I honestly believe that if you really wish to study, let alone propagate, the life and works of Dorothy Day, the way to do it is to spend time in a Catholic Worker community—or to start one yourself. What did the Cardinal think that Catholic Worker houses are? Following his line of thinking, I fear that Dorothy’s political activism, the ‘down and dirty’ Dorothy, will come to be associated with her pre-conversion days; and that the unruly Catholic Workers, who continue to cause trouble, get arrested, and talk radical, can be sidelined as somehow not ‘getting it.’
The official, starched and sanctified Dorothy will be the Dorothy of Entertaining Angels, Father Bud Keiser’s 1996 biopic of her life. It is a shamelessly revisionist film—her political activism is transformed into pre-conversion juvenile excess, and the committed anarchists and socialists with whom she worked in the 1920s are dismissed as shallow, drunken buffoons. In this jumble of fact and fantasy, Dorothy gets the idea for a soup kitchen from a (remarkably post-Vatican II) nun. This stands in stark contrast to her own telling of it.
‘I was very upset by what I saw,’ she recalls to Robert Coles in his book A Radical Devotion, ‘the Church’s apparent indifference to so much suffering.’ In The Long Loneliness she is even more explicit, asking, ‘Where was the Catholic leadership in the gathering of bands of men and women together, for the actual works of mercy that the comrades had always made part of their technique in reaching the workers?’
By describing her, derivatively, as ‘an American Mother Teresa,’ Father Keiser neatly excises Dorothy’s rich political formation and half her passionate engagement with the world: she ministered to those in need, but she also spoke out forcefully against the causes of their poverty.

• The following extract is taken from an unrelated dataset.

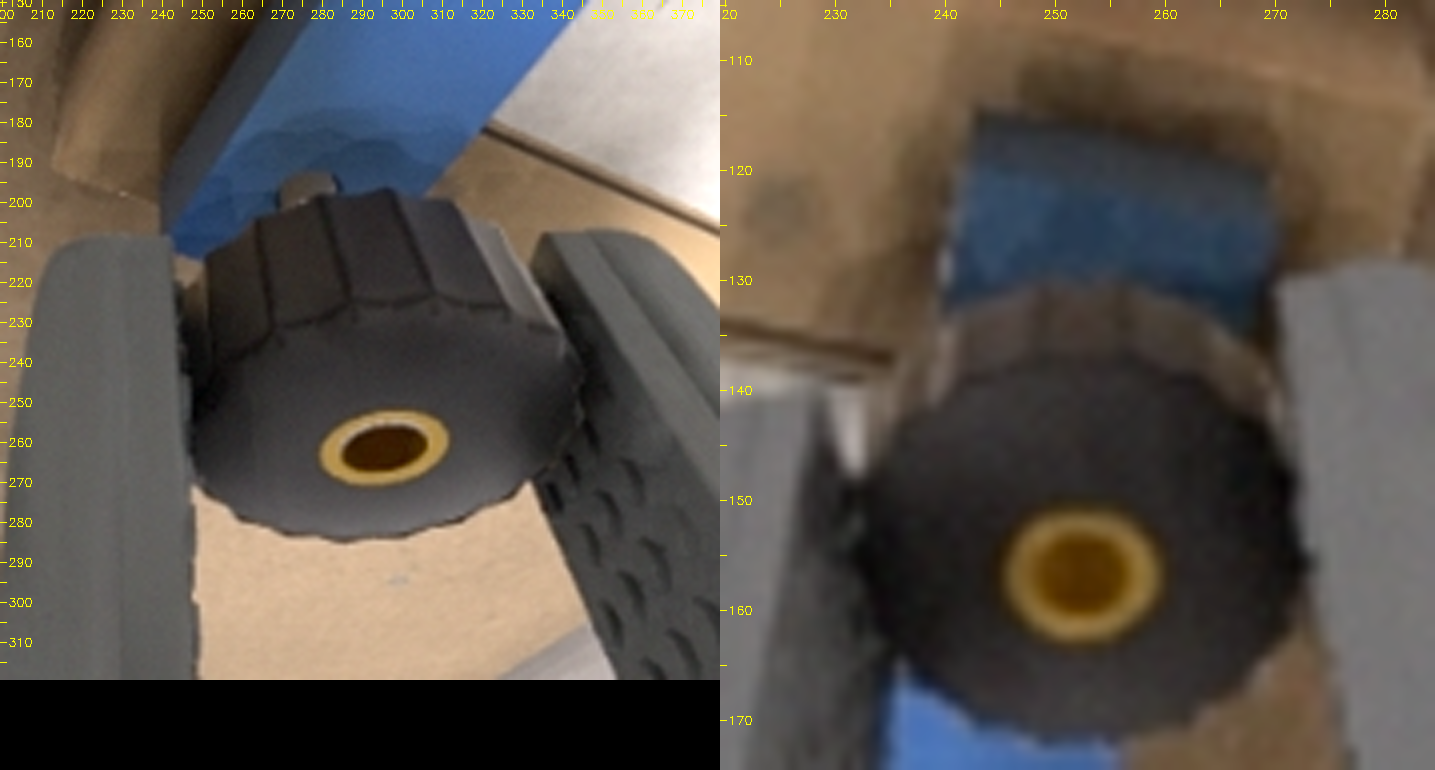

In the Spring 2000 issue of the Rock Island Catholic Worker paper, The Catholic Radical, Gayle Catinella reflects on what this canonisation means:
‘It is clear to me…that the point of canonising Dorothy is not her holiness, but that she is a North American, New Yorker, convert, icon. If the Church were serious about her message, they would be living it in more tangible and real ways. I don’t see the poor as a priority, I don’t see a simple lifestyle being preached, and we won’t even mention usury.’
‘The Catholic Worker is a movement, not a person. Many people contributed to Dorothy’s holiness and to her fame. It would be messy to canonise the whole movement. But probably more appropriate.’
Canonise Dorothy as she was, as a Catholic Worker, radical politics and all—otherwise, let her be. We don’t need plaster saints.
But, canonised or not, we badly need teachers such as Dorothy to stand as witnesses to the faithful on the hard road to holiness; for, as she reminded us, ‘We are all called to be saints, and we might as well get over our bourgeois fear of it.’
Jo Roberts is a member of the Toronto Catholic Worker community. This article is reprinted from their paper The Mustard Seed, vol 9 issue 3.